Xenopsylla cheoptis einmal mit DIC optisch versucht zu"sezieren" ( 400x)

Mundwerkzeuge
Rachen (über dem Punktauge verlaufend)
Gehirn ( hinter dem Auge)
Magen ( in dem sich beim infizierten Tier die Pesterreger befinden)
Penis

und Yersinia pestis als Erreger ( gekauftes Präparat): ein Stäbchenbakterium, das 1894 von Alexandre Yersin entdeckt wurde,  im Bild neben etlichen Kokken. ( 1000x)

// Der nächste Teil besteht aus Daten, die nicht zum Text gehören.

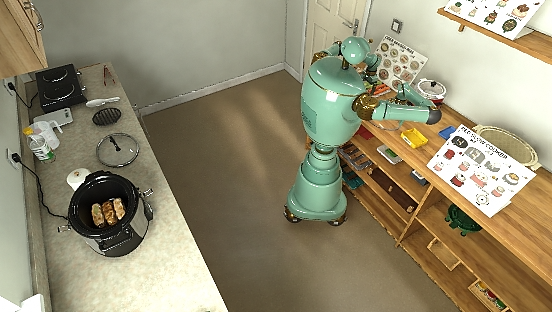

Die Infektion geschieht bei der Beulenpest durch hervorwürgen der Bakterien aus dem Magen des Flohs beim Biß. Die Bakterien verstopfen den Magen des Flohs, wodurch es zu stärkerem Hungergefühl des Tieres kommt,.
mit freundlichen mikroskopischen Grüßen,
Lutz

"Mikroskope und Fernrohre verwirren eigentlich den reinen Menschensinn" ( Goethe)

ammererlutz

PS klinisches Bild ( Wachspräparat und aktueller Fall aus den USA mit Fingergangrän bei Sepsis mit Pesterregern)
mit freundlichen mikroskopischen Grüßen,
Lutz

"Mikroskope und Fernrohre verwirren eigentlich den reinen Menschensinn" ( Goethe)

Gerd Schmahl

Hallo Lutz,
hast Du auch ein Übersichtsbild von dem Rattenfloh. Details sind besser einzuordnen, wenn man auch den Gesamtüberblick hat.
LG Gerd
Man sagt der Teufel sei, im Detail versteckt,
doch hab' ich mit dem Mikroskop viel Göttliches entdeckt.

ammererlutz

Hallo Gerd, hier bei 50x, Pol
mit freundlichen mikroskopischen Grüßen,
Lutz

"Mikroskope und Fernrohre verwirren eigentlich den reinen Menschensinn" ( Goethe)

Gerd Schmahl

Hallo Lutz,
das ist doch ein schönes Übersichtsbild. Was hast Du für ein Hilfsobjekt benutzt, um diesen Farbverlauf zu generieren? Eine Quarzkeil?
LG Gerd
Man sagt der Teufel sei, im Detail versteckt,
doch hab' ich mit dem Mikroskop viel Göttliches entdeckt.

ammererlutz

der Farbeffekt im Pol entsteht durch das Lambdaplättchen im Strahlengang
mit freundlichen mikroskopischen Grüßen,
Lutz

"Mikroskope und Fernrohre verwirren eigentlich den reinen Menschensinn" ( Goethe)

rlu

#6
Soll noch schlimmer als der Rattenfloh sein, rohes Murmeltier aus der Mongolei:




Ausstellung Pest

Schöne Aufnahmen.

Liebe Grüße
Rudolf

ammererlutz

Hallo Rudolf,

ja, der Übertragungsmodus weicht in den aktuellen Fällen mitunter von der "klassischen" Übertragung durch den Rattenfloh ab, in den USA sind es oft Bisse durch Präriehunde, in China und New York waren einige Lungenpest Fälle, die ja über Tröpfcheninfektion übertragen wird.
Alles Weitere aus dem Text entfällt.